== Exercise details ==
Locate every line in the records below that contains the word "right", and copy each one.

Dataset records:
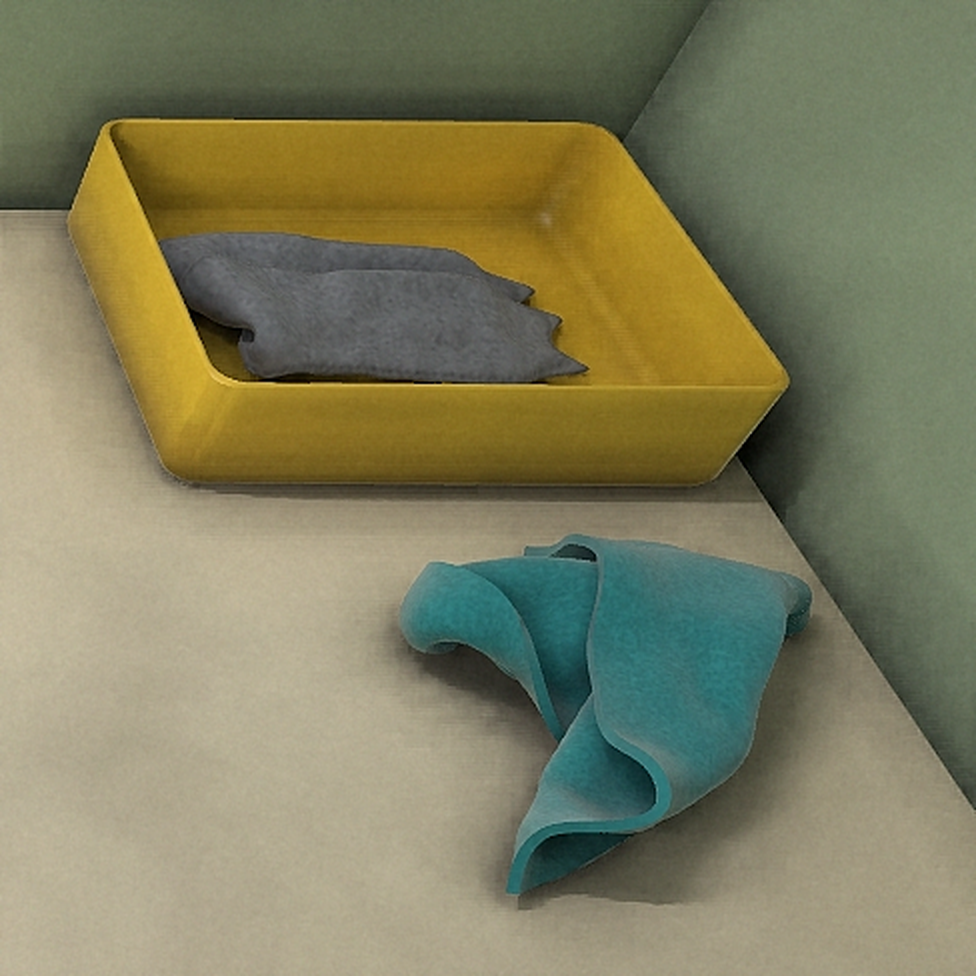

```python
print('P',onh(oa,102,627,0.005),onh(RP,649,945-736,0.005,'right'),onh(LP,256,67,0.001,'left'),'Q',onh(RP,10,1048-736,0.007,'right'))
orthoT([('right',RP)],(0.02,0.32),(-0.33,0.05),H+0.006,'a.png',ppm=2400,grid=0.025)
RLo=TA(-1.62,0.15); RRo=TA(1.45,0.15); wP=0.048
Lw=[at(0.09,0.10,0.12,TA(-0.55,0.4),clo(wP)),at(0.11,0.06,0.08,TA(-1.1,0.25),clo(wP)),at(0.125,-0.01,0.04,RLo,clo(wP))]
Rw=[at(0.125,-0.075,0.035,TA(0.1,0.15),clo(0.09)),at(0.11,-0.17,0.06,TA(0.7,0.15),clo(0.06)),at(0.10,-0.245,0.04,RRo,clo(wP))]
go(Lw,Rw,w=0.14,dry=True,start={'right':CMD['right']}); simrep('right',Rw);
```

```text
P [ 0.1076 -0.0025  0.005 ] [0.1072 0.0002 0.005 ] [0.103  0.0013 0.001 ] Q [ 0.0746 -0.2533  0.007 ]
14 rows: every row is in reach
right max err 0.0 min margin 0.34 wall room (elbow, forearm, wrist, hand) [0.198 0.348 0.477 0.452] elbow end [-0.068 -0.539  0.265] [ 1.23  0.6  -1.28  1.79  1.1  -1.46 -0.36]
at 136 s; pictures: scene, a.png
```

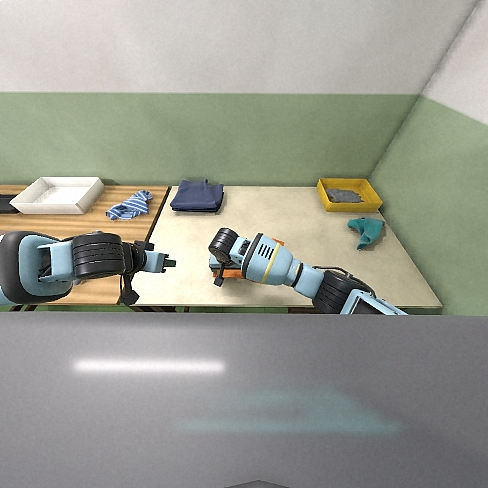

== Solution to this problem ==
print('P',onh(oa,102,627,0.005),onh(RP,649,945-736,0.005,'right'),onh(LP,256,67,0.001,'left'),'Q',onh(RP,10,1048-736,0.007,'right'))
orthoT([('right',RP)],(0.02,0.32),(-0.33,0.05),H+0.006,'a.png',ppm=2400,grid=0.025)
go(Lw,Rw,w=0.14,dry=True,start={'right':CMD['right']}); simrep('right',Rw);
right max err 0.0 min margin 0.34 wall room (elbow, forearm, wrist, hand) [0.198 0.348 0.477 0.452] elbow end [-0.068 -0.539  0.265] [ 1.23  0.6  -1.28  1.79  1.1  -1.46 -0.36]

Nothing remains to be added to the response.